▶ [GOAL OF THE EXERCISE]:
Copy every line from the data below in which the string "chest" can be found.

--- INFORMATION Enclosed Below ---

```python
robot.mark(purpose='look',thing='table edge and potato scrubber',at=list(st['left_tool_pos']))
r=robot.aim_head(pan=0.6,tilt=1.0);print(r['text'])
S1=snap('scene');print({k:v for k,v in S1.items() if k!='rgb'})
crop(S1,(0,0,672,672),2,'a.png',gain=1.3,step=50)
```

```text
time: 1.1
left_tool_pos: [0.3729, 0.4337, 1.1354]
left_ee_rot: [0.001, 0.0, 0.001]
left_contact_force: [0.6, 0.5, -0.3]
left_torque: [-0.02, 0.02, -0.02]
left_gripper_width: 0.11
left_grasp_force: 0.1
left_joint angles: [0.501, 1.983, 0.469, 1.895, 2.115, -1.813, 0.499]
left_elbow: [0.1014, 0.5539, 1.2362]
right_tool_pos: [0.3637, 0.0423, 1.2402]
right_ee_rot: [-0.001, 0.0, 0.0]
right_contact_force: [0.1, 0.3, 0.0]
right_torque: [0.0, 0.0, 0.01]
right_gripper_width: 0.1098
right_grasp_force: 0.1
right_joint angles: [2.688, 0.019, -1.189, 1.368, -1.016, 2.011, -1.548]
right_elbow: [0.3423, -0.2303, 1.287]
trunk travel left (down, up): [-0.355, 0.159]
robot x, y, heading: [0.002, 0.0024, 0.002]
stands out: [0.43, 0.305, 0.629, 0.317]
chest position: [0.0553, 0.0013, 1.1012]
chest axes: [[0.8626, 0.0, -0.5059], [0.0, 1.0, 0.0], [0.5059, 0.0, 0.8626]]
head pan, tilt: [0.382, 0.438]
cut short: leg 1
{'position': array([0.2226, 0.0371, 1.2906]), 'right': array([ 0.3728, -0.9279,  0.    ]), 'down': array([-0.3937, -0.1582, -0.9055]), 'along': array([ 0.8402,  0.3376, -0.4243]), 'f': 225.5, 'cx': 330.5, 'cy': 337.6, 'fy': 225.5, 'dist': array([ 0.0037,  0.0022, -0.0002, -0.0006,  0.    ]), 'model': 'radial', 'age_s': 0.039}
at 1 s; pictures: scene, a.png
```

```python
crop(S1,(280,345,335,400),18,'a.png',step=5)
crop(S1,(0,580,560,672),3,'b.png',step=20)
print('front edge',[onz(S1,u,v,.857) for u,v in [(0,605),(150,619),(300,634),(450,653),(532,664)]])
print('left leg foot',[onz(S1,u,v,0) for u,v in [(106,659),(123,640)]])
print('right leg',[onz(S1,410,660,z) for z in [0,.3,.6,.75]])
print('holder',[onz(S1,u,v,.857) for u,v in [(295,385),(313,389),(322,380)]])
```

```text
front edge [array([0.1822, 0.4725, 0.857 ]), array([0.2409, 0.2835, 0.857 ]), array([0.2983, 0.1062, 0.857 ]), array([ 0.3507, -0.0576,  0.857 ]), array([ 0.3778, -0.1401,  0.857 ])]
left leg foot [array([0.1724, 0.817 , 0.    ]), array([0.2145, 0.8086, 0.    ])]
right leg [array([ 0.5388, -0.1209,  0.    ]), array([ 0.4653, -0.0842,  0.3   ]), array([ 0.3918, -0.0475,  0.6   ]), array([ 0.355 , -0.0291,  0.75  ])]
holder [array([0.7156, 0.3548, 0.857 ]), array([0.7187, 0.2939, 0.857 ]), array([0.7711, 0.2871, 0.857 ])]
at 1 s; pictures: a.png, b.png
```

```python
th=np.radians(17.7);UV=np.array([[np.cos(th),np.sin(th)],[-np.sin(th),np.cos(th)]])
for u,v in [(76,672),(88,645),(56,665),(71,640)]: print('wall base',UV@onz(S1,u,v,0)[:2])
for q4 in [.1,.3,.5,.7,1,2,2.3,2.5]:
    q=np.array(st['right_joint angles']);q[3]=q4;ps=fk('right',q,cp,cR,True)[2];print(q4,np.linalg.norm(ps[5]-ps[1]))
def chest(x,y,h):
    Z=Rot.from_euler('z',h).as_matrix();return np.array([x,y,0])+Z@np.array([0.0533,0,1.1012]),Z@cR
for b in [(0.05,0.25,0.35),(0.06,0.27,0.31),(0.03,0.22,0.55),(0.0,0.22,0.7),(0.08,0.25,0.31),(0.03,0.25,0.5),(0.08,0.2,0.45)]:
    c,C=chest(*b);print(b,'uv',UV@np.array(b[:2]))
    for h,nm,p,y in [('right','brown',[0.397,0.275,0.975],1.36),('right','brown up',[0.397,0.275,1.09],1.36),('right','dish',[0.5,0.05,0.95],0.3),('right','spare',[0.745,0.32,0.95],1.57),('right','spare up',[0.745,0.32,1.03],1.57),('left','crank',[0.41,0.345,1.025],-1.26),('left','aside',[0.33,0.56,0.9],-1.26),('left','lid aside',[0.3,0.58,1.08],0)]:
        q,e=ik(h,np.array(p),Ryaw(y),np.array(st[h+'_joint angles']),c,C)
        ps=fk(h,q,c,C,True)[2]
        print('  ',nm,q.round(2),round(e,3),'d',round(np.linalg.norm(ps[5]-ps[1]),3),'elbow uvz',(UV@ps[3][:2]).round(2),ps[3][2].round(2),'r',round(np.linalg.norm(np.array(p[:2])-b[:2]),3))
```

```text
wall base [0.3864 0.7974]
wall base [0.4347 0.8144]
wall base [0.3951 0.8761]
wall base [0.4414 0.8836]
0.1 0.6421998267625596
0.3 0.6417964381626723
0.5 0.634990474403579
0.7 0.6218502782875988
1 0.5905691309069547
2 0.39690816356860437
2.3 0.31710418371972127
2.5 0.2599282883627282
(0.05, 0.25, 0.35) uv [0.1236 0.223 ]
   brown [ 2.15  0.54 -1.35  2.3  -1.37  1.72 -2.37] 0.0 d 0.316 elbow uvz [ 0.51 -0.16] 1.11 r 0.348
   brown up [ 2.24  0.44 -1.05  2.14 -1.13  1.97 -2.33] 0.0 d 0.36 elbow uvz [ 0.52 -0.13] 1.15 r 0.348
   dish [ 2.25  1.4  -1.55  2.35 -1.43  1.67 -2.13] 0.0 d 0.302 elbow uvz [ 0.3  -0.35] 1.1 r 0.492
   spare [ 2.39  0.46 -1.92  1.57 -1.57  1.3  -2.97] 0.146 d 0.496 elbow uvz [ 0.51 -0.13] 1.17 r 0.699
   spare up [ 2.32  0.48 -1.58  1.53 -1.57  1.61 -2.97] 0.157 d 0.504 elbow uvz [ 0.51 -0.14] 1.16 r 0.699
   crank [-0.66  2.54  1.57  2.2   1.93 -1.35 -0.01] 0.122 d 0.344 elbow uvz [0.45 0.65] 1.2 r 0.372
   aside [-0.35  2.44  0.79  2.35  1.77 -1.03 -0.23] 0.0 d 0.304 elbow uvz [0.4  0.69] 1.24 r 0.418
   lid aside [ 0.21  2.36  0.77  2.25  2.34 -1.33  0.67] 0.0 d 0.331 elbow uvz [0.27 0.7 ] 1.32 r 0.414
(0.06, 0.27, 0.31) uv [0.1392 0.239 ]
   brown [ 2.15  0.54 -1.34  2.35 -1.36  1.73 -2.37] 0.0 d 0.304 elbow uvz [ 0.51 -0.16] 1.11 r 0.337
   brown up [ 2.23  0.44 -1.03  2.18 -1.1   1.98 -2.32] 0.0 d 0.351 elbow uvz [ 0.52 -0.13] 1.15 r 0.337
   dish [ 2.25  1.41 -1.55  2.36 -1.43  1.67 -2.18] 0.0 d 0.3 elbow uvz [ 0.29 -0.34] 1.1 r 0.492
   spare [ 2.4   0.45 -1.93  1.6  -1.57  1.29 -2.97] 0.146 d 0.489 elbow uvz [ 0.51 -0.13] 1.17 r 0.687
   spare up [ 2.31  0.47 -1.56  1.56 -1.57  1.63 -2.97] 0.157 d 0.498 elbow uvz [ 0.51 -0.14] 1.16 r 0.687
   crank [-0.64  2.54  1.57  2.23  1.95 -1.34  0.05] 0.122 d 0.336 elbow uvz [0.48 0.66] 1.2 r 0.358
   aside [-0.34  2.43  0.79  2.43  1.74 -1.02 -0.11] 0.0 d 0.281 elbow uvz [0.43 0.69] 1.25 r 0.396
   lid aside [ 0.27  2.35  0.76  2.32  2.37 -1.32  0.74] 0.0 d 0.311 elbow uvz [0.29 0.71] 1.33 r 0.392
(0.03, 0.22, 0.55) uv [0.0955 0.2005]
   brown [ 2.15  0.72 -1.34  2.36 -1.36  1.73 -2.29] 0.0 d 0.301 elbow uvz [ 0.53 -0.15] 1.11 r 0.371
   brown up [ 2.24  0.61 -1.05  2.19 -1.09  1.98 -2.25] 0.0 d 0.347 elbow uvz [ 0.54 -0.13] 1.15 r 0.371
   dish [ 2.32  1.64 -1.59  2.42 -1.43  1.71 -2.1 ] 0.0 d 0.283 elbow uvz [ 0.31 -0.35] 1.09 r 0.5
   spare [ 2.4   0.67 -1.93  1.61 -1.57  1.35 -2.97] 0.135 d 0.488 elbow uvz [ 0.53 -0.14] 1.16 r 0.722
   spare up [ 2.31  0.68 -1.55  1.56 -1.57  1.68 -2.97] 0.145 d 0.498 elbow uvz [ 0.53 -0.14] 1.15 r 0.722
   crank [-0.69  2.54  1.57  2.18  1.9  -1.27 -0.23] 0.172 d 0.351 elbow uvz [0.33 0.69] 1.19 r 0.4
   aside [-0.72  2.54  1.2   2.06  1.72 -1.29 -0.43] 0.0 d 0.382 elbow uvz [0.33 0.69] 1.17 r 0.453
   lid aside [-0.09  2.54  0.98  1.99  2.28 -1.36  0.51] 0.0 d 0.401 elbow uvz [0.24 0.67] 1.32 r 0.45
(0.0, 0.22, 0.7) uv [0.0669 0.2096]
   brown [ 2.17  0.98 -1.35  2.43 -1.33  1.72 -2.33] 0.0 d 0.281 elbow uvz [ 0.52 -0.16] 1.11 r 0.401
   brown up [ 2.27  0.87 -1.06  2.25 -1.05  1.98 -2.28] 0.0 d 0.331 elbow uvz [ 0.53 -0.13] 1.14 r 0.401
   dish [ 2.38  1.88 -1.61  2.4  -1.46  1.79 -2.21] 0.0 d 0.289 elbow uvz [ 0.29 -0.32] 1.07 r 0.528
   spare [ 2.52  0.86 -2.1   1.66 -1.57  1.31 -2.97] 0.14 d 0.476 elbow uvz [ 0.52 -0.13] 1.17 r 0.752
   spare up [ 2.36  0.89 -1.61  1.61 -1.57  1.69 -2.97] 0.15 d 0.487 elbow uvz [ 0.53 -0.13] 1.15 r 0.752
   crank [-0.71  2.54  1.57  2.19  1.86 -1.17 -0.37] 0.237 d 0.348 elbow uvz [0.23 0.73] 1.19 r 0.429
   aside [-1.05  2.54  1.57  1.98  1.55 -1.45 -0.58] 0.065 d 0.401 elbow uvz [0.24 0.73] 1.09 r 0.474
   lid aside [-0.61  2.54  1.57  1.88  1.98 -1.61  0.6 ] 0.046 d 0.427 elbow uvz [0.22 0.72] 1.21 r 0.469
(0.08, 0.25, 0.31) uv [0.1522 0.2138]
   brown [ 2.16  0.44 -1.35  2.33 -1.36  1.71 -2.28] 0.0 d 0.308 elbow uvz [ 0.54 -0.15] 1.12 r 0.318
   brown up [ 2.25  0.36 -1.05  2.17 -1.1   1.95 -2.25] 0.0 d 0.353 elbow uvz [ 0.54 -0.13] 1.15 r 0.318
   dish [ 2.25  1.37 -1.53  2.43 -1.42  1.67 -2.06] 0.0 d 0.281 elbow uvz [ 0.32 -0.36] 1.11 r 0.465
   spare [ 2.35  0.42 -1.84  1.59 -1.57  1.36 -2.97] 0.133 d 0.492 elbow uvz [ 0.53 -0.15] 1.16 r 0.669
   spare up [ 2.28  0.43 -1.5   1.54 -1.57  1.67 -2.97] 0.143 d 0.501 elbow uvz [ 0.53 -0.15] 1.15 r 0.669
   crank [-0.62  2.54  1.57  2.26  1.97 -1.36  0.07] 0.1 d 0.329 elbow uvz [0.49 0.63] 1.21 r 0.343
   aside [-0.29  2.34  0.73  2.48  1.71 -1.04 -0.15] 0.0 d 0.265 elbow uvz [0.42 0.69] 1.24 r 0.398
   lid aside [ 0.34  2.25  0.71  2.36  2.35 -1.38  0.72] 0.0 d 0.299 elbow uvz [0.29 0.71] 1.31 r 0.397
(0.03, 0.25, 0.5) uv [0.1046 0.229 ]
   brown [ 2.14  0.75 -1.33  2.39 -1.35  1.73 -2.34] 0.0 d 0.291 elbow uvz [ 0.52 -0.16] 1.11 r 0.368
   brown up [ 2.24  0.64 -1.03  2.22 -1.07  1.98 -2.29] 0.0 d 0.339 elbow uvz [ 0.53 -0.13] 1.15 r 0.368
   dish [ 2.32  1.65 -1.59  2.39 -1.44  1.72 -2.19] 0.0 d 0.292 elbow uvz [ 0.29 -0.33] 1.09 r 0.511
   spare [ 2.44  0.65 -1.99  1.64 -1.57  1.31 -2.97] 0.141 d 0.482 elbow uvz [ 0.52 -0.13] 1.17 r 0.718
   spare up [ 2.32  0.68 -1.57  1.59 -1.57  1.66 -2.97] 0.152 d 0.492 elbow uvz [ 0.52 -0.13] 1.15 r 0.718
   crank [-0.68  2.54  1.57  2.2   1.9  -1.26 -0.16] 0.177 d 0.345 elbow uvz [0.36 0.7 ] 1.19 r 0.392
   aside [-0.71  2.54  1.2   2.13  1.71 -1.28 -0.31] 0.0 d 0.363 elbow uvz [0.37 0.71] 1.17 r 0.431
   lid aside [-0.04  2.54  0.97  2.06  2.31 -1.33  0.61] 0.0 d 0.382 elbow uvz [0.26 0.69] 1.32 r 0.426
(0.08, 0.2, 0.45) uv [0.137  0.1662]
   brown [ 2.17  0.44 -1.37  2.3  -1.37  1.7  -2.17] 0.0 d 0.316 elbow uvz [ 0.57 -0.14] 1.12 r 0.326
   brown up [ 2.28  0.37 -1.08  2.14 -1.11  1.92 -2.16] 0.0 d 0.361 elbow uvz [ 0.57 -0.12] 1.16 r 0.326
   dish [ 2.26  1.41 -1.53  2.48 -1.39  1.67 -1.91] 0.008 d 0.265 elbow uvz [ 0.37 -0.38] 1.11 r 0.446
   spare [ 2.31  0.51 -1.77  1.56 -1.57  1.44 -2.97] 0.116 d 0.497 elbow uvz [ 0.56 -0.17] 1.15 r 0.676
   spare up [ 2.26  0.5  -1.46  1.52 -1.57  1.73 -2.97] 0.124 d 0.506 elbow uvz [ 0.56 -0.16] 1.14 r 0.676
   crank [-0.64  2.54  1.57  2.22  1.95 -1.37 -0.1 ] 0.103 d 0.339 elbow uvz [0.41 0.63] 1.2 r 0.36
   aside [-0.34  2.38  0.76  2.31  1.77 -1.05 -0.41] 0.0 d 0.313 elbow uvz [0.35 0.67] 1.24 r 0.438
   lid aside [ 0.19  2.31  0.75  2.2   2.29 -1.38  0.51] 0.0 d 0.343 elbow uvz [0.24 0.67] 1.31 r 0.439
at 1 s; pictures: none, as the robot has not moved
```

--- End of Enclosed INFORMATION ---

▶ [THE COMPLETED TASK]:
chest position: [0.0553, 0.0013, 1.1012]
chest axes: [[0.8626, 0.0, -0.5059], [0.0, 1.0, 0.0], [0.5059, 0.0, 0.8626]]
def chest(x,y,h):
    c,C=chest(*b);print(b,'uv',UV@np.array(b[:2]))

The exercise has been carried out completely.